Having extracted the information through the torture of several Intelligence Agency agents and now elevated to Ethereal grade, there was no knowledge on the Floating Island beyond her reach. However, Sylvia offered Idnik a fabricated explanation.
“But I don’t want to do that, Idnik,” Sylvia said, her eyes searching Idnik's.
Idnik scratched her temple.
"If I could, I'd rather forget it all."
“... Then, do you really intend to spend the rest of your life on this island?”
“If only I could.”
“Is that why you’ve been designing Deculein on this island?”
At Idnik’s words, Sylvia said nothing, her lips drawn into a firm line.
“This is Deculein we’re talking about—not someone you can just manifest by designing him into being,” Idnik said, shaking her head.
Sylvia remained silent.
“You’re a strange one, Sylvia. Deculein killed Cielia, yet you want to keep her close and can’t bring yourself to let go of him as well?”
Sylvia wished to draw Deculein with her talent, within the canvas of her world.
“I can do it.”
In her world, if Sylvia were to manifest a different Deculein and let herself forget that truth, she could finally be saved from the weight of grief, with the darkness of the past fading like old paint, and she could learn what it meant to live.
“... Do you love him?” Idnik asked.
“Yes,” Sylvia replied.
“Then, do you hate him?” Idnik asked again.
Once again, Sylvia’s answer remained unchanged.
“Yes.”
Love and hate, affection and bitterness—Sylvia had once thought these feelings meant she was broken, but to her relief, the world had already given them a term in the dictionary. It wasn’t just her; others had felt it too, and it was called ambivalence.
“Get some rest,” Idnik said, shaking her head as she turned and left the room.

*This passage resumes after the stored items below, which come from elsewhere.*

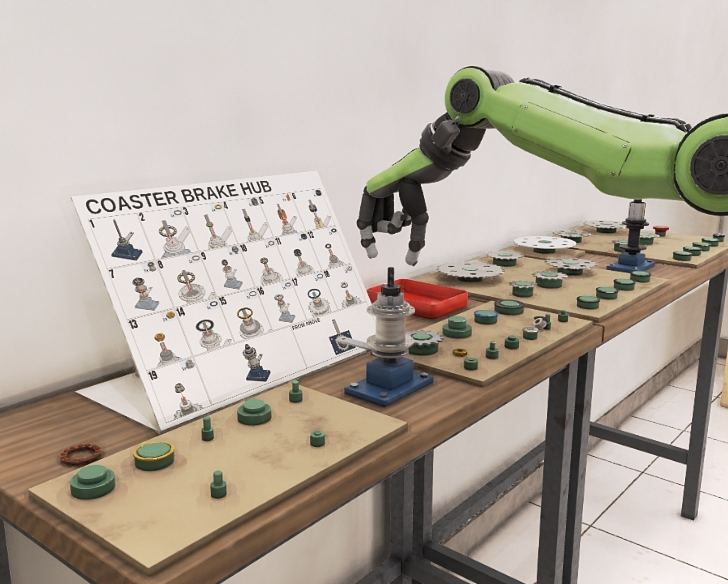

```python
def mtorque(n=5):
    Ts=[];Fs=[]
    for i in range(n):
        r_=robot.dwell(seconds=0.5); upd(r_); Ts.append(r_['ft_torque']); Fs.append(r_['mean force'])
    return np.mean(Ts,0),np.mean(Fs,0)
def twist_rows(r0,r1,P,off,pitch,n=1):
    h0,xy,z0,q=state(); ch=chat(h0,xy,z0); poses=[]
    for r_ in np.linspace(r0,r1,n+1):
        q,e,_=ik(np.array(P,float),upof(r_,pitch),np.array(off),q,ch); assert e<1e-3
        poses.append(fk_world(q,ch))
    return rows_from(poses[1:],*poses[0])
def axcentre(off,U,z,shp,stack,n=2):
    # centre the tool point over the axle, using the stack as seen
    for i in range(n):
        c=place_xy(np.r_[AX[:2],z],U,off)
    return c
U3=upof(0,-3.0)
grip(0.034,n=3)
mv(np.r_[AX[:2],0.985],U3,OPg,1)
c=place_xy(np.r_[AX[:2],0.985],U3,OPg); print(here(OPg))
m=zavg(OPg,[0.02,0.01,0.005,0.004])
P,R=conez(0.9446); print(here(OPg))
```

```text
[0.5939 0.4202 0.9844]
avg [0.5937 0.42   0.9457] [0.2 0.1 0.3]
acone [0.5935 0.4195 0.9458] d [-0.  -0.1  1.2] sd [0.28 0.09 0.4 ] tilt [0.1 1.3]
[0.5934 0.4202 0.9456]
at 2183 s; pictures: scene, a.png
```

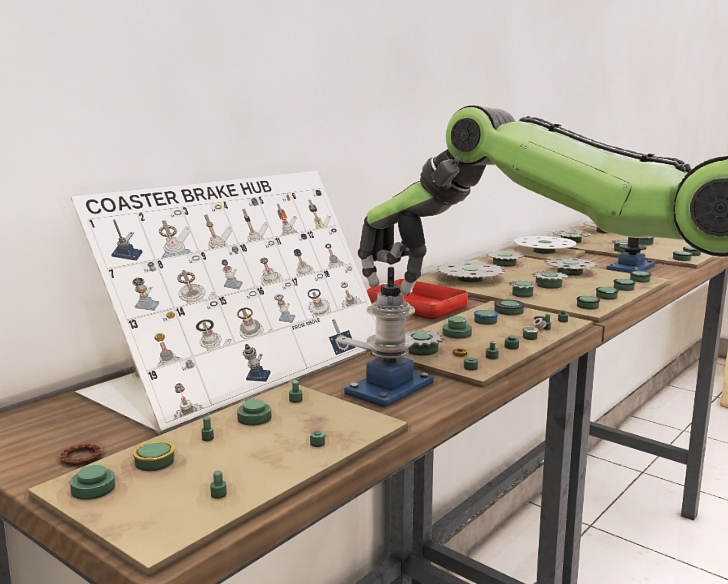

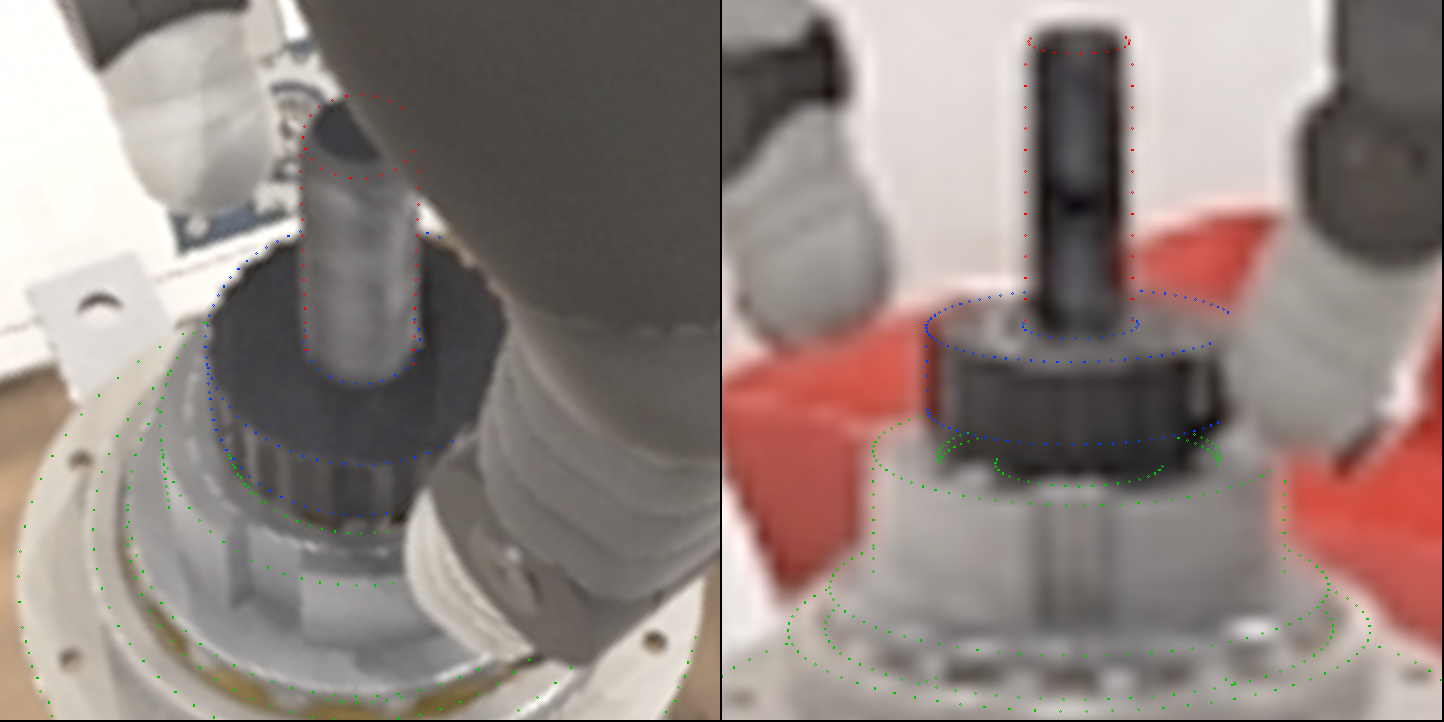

Without a word, Sylvia took up her diary and pen, sat at her desk, let her eyes wander to Bearbie Panda—sleeping, its tiny head resting on an eraser like a makeshift pillow—and then began moving her pen across the page.
This piece is complete—aesthetically, artistically, and in terms of popularity. Your brushwork shows precision guided by instinct. The color palette is restrained but rich, and the way you translate what you see onto the canvas. It’s all quite to my taste.
Sylvia wrote his words down in her diary—the rare compliment Deculein had spoken.
***
The next morning, I stood at the island’s highest point, watching Cielia with Sylvia, the two of them hanging laundry in the wind. I tilted my head as I looked at her—still the same gentle face, exactly as Deculein remembered in his memories—the face of someone who had lived for Sylvia and her husband, but not for herself.
"Is that Cielia?" I inquired, turning to Idnik—Sylvia’s mentor and once a protégé of Rohakan—who was standing at my side.
"Yes, are you planning to kill her now?" Idnik asked, as she licked her ice cream.
I only shook my head.
“Why?”
Rohakan must have left her with a few things to say, I thought.